Analisis Strategi Bertahan Toko Kelontong dalam Menghadapi Persaingan Toko Ritel Modern: Studi Kualitatif di Kawasan MMTC Medan
Penelitian
DOI:
https://doi.org/10.70292/pchukumsosial.v4i1.316Keywords:
Keunggulan Kompetitif, Kualitatif Deskriptif, Ritel Modern, Strategi Bertahan, Toko Kelontong TradisionalAbstract
Penelitian ini bertujuan untuk menganalisis strategi bertahan yang diterapkan oleh toko kelontong tradisional dalam menghadapi persaingan dari gerai ritel modern di kawasan sekitar MMTC Medan. Ekspansi yang cepat dari minimarket modern seperti Indomaret dan Alfamart telah memberikan tantangan signifikan terhadap keberlanjutan toko kelontong tradisional. Penelitian ini menggunakan pendekatan kualitatif deskriptif, dengan data yang dikumpulkan melalui wawancara mendalam bersama lima pemilik toko kelontong sebagai informan. Temuan penelitian menunjukkan bahwa pemilik toko kelontong menerapkan beberapa strategi bertahan utama, meliputi pelayanan personal dan pembangunan hubungan emosional dengan pelanggan, penyediaan sistem kasbon (utang), penjualan produk dalam jumlah eceran untuk mengakomodasi variasi daya beli konsumen, adopsi metode pembayaran digital (QRIS dan e-wallet), penyediaan layanan antar gratis, mempertahankan jam operasional selama 24 jam, serta penyediaan stok produk kebutuhan lokal yang tidak tersedia di minimarket modern.

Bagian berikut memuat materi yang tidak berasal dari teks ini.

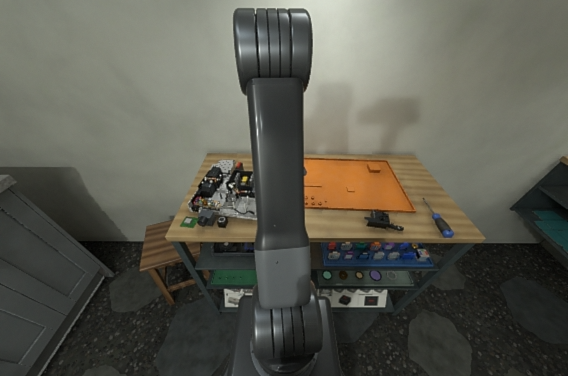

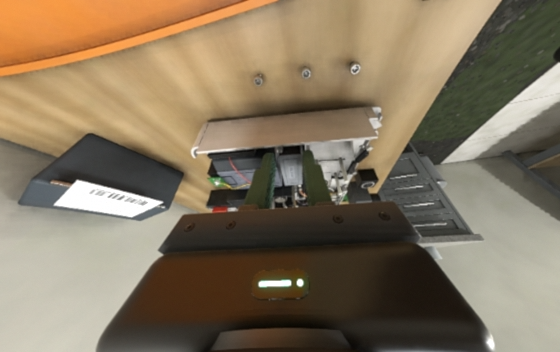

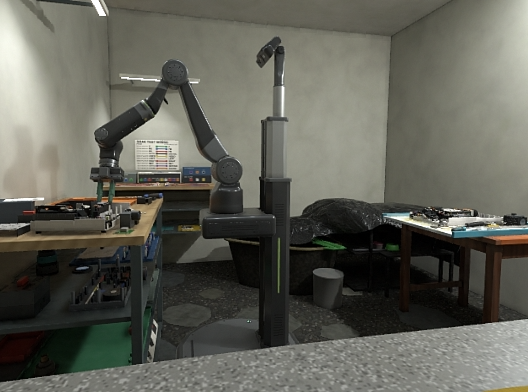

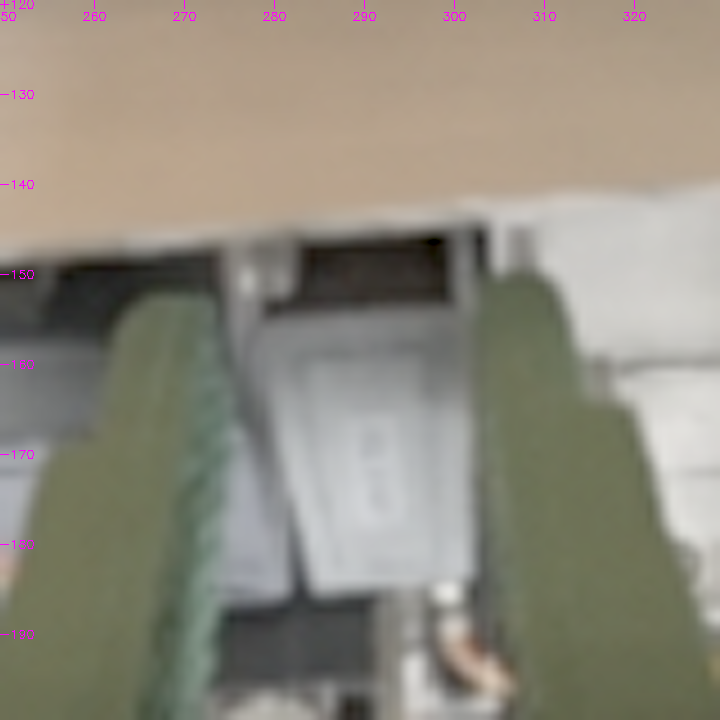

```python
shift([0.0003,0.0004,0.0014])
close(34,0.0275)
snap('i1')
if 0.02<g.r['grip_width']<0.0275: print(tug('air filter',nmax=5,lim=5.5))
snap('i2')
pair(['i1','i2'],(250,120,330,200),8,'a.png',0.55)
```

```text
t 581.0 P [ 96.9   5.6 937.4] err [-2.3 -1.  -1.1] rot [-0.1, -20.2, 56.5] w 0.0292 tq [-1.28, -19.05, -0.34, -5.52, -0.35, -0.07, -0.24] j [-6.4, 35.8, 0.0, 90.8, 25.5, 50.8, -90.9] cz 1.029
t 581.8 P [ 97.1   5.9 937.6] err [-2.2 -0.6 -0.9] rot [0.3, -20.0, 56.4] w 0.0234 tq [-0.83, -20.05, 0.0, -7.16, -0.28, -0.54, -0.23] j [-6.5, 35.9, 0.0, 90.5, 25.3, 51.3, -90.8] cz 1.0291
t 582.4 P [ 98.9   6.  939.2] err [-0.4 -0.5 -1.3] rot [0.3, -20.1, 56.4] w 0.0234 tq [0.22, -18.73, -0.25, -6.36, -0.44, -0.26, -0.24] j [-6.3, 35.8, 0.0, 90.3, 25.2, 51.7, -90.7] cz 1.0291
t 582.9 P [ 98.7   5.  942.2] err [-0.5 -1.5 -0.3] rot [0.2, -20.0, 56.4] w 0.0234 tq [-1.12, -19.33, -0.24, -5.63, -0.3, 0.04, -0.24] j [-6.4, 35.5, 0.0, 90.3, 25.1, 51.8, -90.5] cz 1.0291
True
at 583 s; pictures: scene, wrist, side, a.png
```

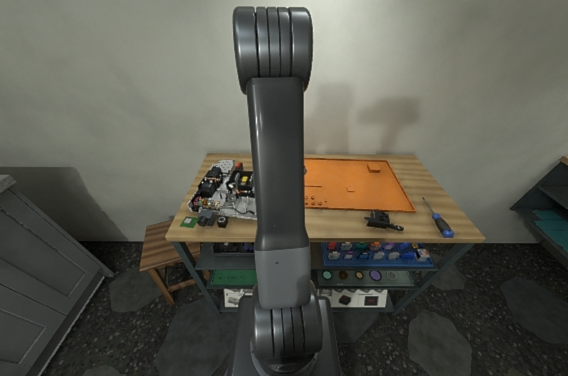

Strategi-strategi ini, yang didasarkan pada prinsip keunggulan kompetitif melalui kedekatan sosial dan fleksibilitas layanan, memungkinkan toko kelontong tradisional untuk tetap relevan di tengah dominasi ritel modern. Penelitian ini menyimpulkan bahwa pendekatan terpadu yang menggabungkan keunggulan relasional, diferensiasi produk, dan penetapan harga yang adaptif sangat esensial bagi kelangsungan hidup toko kelontong tradisional dalam menghadapi persaingan ritel modern.